Forbes Romania invited some of the most important managers and entrepreneurs to answer a short questionnaire at a moment that is complex from all perspectives: economic, social, and geopolitical. Mesut Güler, CEO Enexus.
What word best characterizes the year 2025 for Enexus? Please explain.

For Enexus, the word of the year 2025 is Integrated. This word captures both the unique model we brought to market — where a single partner coordinates the entire investment chain, from market entry to execution, connection, operation and trading — and the extended ecosystem we are building around Enexus. Integrated today means at least these three elements for us: an investor-first business model, through which foreign capital enters Romania more easily and more securely; a platform for dialogue — the Türkiye–Romania Forum in Ankara launched in 2025, where we brought diplomacy, investors, and industry into a single coherent dialogue about energy; and the creation of two new strategic entities in the Enexus ecosystem: Verdeo, a company that offers energy trading solutions supported by advanced forecasts and analysis, and BESCA, the newest regional platform that brings Romania and Turkey together to collaborate closely in renewable energy, infrastructure, and clean technologies.

What are the strengths and weaknesses of Romania’s business environment in the current social and economic context?

Romania is in a rare position in the European energy market, with a combination of resources, strategic positioning, and international interest that, if properly leveraged, can transform the country into a regional hub for green energy investments. The strengths of Romania’s business environment are its attractive mix of solar resources, a competitive cost of energy, and access to European funds, combined with international investors — especially from Turkey — who are seeking stable markets with strong growth potential and supported by specialists capable of delivering large projects to international standards.

Through the Türkiye–Romania Forum that we organized in Ankara in November, I wanted to contribute to consolidating these advantages, and I am pleased that we created real visibility for Romania as a destination for Turkish capital in renewable energy. It was a necessary platform for dialogue in which authorities, investors, and EPC companies discussed directly opportunities, barriers, and strategic partnerships. For many Turkish investors, this forum was the first concrete opportunity to evaluate Romania beyond the statistical data and to understand it as an accessible, prepared, and open market.

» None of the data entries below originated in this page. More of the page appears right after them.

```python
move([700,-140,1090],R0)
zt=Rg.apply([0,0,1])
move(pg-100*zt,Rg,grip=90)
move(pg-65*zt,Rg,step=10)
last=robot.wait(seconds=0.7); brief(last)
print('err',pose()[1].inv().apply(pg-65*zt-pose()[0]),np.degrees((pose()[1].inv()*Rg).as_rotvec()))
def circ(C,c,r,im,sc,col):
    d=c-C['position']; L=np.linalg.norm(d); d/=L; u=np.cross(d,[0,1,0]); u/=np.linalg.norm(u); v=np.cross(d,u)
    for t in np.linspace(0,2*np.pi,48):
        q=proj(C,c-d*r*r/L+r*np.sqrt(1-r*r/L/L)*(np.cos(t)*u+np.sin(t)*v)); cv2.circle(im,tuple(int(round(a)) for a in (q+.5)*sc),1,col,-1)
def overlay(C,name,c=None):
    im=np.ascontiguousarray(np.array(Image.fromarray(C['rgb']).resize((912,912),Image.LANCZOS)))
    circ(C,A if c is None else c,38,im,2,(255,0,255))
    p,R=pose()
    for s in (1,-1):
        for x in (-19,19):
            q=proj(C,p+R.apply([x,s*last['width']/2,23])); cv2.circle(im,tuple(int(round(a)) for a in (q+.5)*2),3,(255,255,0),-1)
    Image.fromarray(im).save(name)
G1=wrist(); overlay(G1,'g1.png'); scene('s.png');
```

However, the weaknesses remain significant. Here I refer to fiscal unpredictability and sudden VAT changes, which put pressure on large projects; unequal access to the grid and permitting times that vary greatly regionally; or the absence of a coherent national strategy to present Romania consistently to international investors. Above all, there continues to be the challenge of a very cumbersome bureaucracy — a system that sometimes operates at odds with the pace of entrepreneurs oriented towards rapid solutions, clarity, and efficiency.

At the end of the year, what do you expect from Romanian authorities?

We want the state to be more business-focused, capable of capturing investments and not missing opportunities, whether we refer to more investors, more generation capacity, more connection-ready projects, or more MW in the market. The ability to capture and create value will be critical. Then, I would like to see a shift from an ultra-bureaucratic systemic mindset with too little business logic toward an entrepreneurial, agile mindset, including through a leaner, more efficient system. The state should function exactly like a private business and have an interface that helps any citizen or business easily understand how to solve their problems, which authorities to contact, with what resources, and in what timeframe. Dialogue with authorities is another necessary element.